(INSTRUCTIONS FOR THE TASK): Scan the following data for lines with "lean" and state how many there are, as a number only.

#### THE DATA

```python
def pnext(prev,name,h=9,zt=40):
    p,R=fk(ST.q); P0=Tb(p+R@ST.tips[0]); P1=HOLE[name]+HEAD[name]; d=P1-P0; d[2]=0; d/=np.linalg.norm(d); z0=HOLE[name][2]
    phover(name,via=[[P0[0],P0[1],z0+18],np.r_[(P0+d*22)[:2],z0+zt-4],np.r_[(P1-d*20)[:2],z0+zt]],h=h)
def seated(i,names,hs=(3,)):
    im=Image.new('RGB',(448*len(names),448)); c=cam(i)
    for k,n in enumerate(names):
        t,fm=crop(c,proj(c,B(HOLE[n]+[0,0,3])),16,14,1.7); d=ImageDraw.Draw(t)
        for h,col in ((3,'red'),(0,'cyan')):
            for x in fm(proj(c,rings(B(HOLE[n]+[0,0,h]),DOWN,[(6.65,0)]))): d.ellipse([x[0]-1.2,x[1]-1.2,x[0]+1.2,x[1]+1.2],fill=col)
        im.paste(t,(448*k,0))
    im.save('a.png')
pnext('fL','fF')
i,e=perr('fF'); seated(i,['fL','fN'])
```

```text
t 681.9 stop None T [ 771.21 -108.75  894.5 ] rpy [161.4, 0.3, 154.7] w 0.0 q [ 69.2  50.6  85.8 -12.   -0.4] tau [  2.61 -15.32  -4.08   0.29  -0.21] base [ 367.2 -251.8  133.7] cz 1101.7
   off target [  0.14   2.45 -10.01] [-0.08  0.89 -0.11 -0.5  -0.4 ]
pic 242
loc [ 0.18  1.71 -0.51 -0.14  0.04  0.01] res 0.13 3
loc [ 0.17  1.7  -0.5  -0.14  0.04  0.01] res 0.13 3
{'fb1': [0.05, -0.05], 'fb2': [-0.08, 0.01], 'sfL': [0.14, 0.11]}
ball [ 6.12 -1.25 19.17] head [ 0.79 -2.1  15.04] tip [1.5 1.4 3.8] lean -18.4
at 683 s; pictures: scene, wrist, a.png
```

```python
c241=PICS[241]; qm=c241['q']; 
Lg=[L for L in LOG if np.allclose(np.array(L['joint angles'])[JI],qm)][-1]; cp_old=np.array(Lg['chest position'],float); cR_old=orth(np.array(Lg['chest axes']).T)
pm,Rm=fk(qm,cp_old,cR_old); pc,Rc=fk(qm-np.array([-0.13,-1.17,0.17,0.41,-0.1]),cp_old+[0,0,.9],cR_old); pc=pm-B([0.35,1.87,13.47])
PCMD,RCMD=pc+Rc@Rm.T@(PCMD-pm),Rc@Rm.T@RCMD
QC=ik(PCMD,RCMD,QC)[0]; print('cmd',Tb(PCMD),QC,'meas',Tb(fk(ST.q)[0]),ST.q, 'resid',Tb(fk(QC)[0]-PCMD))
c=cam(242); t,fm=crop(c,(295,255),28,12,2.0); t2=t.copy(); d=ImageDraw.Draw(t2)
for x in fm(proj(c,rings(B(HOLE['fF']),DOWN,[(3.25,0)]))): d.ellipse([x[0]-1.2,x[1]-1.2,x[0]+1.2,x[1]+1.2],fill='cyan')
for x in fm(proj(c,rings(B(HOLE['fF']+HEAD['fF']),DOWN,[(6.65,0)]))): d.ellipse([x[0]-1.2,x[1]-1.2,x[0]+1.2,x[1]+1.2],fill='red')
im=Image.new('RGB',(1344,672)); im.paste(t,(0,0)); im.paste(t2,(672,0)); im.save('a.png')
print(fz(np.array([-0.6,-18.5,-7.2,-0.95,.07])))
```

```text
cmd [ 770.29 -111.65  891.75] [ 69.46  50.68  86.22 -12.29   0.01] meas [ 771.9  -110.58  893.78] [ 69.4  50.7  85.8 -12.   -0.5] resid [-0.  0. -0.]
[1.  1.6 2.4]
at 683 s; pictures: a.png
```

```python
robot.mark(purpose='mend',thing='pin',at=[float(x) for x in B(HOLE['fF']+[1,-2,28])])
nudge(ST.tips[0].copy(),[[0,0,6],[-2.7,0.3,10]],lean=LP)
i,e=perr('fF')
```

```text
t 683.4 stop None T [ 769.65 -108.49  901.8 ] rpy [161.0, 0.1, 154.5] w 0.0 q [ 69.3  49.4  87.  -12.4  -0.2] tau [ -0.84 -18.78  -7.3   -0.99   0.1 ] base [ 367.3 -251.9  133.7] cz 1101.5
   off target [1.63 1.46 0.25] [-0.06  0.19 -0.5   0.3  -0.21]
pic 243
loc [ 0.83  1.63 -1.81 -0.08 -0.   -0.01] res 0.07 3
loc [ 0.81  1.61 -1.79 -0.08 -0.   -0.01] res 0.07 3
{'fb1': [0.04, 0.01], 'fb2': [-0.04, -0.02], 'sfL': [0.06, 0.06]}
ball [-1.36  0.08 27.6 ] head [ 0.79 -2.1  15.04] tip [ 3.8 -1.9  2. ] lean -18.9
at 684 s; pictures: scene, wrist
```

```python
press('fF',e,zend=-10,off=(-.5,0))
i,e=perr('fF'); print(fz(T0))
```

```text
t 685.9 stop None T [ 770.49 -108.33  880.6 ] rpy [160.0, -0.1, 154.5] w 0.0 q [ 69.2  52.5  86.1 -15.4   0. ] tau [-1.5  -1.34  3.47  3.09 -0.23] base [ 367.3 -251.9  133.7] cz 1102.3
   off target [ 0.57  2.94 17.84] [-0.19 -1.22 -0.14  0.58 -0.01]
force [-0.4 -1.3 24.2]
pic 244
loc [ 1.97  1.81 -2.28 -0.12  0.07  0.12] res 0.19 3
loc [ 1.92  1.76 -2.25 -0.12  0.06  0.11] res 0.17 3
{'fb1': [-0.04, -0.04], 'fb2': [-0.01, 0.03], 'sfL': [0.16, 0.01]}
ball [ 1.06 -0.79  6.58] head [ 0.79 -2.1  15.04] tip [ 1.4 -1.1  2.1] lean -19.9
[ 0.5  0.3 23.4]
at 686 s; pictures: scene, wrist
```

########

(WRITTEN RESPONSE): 4